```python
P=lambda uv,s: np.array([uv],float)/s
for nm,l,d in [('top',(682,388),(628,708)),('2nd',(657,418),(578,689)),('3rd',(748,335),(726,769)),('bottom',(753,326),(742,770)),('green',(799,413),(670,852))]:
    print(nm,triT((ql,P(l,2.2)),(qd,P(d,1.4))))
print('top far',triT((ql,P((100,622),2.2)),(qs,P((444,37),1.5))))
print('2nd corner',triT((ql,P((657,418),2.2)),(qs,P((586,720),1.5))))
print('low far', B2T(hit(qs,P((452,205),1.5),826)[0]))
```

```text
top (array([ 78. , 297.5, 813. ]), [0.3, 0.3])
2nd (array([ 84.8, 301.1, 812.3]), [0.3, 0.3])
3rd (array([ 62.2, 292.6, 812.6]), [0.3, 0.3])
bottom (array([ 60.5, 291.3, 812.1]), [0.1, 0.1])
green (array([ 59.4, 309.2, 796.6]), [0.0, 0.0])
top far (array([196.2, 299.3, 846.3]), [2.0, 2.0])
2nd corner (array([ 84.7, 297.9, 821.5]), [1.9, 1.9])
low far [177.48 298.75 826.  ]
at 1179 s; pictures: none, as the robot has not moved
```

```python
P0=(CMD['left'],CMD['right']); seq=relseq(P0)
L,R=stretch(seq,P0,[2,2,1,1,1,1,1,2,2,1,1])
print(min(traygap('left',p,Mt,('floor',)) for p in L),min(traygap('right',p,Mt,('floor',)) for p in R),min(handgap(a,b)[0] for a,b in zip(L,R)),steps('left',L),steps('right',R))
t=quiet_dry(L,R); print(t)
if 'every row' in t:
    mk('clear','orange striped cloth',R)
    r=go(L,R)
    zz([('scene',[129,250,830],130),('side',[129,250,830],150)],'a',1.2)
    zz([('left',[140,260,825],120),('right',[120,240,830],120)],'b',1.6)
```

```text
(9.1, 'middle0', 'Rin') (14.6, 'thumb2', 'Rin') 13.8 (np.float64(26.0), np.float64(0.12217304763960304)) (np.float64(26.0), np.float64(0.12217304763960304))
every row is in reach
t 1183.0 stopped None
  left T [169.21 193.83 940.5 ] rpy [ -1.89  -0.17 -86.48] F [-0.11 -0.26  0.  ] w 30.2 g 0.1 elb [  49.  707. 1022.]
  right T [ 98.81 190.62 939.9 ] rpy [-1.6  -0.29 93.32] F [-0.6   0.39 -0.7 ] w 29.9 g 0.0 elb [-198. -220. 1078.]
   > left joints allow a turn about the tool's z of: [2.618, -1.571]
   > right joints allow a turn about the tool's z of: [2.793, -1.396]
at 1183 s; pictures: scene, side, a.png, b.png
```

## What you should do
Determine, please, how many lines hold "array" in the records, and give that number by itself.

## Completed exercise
8